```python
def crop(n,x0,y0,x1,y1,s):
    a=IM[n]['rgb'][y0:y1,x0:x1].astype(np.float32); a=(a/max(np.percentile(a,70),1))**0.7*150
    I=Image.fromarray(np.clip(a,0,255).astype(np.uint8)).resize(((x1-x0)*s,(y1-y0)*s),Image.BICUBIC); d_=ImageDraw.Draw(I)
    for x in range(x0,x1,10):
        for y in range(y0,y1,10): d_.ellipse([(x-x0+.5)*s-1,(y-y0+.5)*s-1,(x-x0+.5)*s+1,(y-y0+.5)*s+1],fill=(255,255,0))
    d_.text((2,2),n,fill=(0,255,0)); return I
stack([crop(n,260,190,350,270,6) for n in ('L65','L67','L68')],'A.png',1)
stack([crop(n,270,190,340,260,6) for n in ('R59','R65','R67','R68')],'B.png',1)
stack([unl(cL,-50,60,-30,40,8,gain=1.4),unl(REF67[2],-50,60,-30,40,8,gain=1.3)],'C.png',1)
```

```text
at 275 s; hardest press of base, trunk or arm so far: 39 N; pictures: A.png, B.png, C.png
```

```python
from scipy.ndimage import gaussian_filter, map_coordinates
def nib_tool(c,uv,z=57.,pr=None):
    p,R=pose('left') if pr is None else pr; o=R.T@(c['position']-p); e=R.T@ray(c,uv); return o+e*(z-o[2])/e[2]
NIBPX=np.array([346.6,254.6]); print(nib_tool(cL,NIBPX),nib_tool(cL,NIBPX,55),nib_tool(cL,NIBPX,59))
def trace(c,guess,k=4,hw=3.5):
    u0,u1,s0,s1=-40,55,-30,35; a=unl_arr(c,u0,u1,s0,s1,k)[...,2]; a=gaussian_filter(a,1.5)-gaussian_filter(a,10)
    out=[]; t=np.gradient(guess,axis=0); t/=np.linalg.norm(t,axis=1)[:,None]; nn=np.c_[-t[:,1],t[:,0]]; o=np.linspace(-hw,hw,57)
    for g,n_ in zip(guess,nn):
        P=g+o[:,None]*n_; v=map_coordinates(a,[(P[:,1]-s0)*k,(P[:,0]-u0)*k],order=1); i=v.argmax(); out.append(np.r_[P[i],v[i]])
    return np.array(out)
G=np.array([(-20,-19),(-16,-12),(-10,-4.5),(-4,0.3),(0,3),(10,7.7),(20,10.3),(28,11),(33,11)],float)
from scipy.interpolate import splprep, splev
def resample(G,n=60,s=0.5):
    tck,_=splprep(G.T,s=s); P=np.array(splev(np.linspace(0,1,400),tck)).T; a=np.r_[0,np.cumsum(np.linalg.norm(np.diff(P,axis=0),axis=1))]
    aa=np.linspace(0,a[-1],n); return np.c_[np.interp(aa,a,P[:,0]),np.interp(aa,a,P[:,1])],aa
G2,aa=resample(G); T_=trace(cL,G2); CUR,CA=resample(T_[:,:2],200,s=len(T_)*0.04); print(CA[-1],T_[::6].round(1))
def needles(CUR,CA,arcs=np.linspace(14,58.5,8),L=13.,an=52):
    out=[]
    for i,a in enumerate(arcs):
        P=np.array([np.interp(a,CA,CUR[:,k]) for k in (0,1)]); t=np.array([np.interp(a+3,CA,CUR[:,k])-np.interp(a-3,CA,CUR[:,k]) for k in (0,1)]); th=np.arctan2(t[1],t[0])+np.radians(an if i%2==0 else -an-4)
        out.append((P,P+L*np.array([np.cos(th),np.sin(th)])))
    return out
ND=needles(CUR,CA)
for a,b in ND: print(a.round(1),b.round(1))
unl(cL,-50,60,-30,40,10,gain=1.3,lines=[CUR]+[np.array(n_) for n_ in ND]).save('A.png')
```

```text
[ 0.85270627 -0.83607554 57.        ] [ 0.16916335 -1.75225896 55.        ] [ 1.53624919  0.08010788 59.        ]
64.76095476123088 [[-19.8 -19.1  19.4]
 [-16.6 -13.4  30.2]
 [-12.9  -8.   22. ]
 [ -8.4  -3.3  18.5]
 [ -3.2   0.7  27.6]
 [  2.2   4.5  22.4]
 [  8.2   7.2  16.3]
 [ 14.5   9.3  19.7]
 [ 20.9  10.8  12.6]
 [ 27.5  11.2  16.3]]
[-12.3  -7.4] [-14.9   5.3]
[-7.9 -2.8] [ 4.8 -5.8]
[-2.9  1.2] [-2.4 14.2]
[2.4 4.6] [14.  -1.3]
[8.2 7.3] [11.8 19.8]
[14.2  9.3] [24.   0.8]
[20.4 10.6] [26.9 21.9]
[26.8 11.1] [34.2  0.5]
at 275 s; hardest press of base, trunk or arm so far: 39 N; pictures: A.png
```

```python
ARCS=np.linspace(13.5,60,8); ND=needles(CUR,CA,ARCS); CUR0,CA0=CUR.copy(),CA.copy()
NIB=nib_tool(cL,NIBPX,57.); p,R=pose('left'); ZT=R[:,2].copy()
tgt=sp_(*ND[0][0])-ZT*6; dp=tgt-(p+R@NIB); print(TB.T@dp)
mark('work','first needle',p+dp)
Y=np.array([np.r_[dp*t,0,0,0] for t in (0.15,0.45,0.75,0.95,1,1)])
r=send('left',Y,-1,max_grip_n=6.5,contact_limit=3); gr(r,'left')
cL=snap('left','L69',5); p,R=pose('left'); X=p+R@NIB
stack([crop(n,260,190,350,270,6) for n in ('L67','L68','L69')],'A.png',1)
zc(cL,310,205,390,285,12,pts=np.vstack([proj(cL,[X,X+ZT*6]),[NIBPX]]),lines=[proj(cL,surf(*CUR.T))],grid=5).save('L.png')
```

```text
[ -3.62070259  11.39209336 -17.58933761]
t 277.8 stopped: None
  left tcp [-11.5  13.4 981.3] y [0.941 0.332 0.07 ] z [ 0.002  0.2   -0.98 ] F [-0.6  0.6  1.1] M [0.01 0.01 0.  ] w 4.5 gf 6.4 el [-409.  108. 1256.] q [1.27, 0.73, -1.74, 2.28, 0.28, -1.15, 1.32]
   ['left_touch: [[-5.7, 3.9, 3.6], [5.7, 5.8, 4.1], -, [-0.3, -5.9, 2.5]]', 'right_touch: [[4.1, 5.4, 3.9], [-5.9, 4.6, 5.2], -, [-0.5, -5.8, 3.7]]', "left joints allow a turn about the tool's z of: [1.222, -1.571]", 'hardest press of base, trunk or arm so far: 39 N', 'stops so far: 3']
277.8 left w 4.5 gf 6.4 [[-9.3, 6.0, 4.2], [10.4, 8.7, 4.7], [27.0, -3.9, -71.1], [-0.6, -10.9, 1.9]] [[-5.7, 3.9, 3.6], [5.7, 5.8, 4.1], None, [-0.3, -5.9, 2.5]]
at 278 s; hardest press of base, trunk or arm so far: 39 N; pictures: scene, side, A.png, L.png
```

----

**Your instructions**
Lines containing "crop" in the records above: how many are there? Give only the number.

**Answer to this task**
4